Du coup de foudre à l’échafaud…
Roland, lieutenant de Leca, a été tué dans un combat à la loyale qu’il a imposé à Manda. Leca, truand machiavélique tend un piège (chantage à l’amitié) dans lequel tombe le trop naïf Manda. Quand il comprend par qui il a été berné, il cherche à se venger, exécute Leca, se laisse capturer par la police, est condamné à mort. Casque d’or assiste à la décapitation, fin.

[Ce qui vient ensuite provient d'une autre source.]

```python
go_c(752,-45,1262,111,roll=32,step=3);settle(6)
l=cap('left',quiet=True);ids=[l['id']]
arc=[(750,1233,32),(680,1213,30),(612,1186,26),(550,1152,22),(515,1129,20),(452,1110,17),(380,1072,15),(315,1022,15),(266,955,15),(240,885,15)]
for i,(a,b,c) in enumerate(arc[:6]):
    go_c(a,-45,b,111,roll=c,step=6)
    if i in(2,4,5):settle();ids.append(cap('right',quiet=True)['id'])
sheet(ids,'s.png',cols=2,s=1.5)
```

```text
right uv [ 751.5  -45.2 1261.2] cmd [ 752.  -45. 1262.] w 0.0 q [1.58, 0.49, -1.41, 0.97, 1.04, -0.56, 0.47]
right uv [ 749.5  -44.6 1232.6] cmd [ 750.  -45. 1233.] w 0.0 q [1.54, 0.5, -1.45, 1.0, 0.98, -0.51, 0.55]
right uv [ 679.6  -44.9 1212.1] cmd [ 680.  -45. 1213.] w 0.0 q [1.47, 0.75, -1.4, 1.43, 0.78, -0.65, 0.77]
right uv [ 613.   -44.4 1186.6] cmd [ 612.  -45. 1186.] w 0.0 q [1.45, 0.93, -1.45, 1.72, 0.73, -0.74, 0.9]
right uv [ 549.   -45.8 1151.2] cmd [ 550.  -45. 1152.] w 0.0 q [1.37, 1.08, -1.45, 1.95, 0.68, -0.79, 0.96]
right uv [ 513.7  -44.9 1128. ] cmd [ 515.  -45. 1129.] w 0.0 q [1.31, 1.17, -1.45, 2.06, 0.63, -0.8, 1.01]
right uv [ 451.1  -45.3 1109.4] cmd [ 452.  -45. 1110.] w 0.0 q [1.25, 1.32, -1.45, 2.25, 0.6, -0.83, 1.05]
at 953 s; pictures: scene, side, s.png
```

«Casque d’or» est une tragédie Belle Époque, évocation du Paris du début du XXème siècle, l’œil de Jacques Becker est précis, documenté mais le film s’inspire très librement de l’histoire véritable de Casque d’or, une prostituée cause d’une guerre opposant deux souteneurs apaches, Manda et Leca. Les mémoires de Casque d’or (sans doute réécrites par un journaliste) sont parues en feuilleton dans un journal de l’époque puis regroupées dans un livre sur le monde apache : « Chroniques du Paris apache (1902-1905) »).
Gentils, voyous, code de l’honneur, monde de la nuit, campagne radieuse… la Belle Epoque (pas pour tout le monde) se dévoile. On plonge dans un monde presque réel, vrai c’est sûr : gestes, accents, parler des personnages… Mythique, tragique, « Casque d’or est l’histoire d’un combat pour la liberté, pour l’émancipation d’un milieu, d’un passé.
Le film joue sur les contrastes, la lumière et la nuit, le blanc et le noir ; Jacques Becker possédait un sens indéniable du récit cinématographique : les dialogues sont écrits avec précision mais la force du film tient aux images, aux ambiances, et même à certains silences. « Casque d’or » est mené à un rythme étonnamment calme, donnant plus de poids aux drames de ses héros ainsi que fierté et dignité à ces êtres brisés par le destin.
Dans la réalité, l’histoire fut moins sanglante : «Casque d’Or, surnom d’Amélie Elie.
– 17 juin 1879 : Naissance d’Amélie Elie à Orléans.
– 1894 : Début d’Amélie dans la prostitution à quinze ans avec le surnom de Casque D’or.
– 1898 : Rencontre d’Amélie et de Joseph Pleigneur, dit Manda, chef de la bande des Orteaux.
– Décembre 1901 : Amélie quitte Manda et s’installe avec François Dominique, dit Leca, chef de la bande des Popincs.
– Décembre 1901 : Manda poignarde et blesse Leca.
– 2 janvier 1902 : La bande des Orteaux investit l’hôtel de Leca, mais il n’y a personne !
– 5 janvier 1902 : Bataille rangée entre les Orteaux et le Popincs.
– Janvier 1902 : La presse s’empare de l’affaire, Manda fini par être arrêté et Casque d’or devient une véritable vedette.
– Mars 1902 : Dernière rixe entre les Orteaux et les Popincs. Leca est considéré comme un criminel et s’enfuit en Belgique.
– 30 et 31 mai 1902 : Procès de Manda. Il est condamné au bagne à perpétuité.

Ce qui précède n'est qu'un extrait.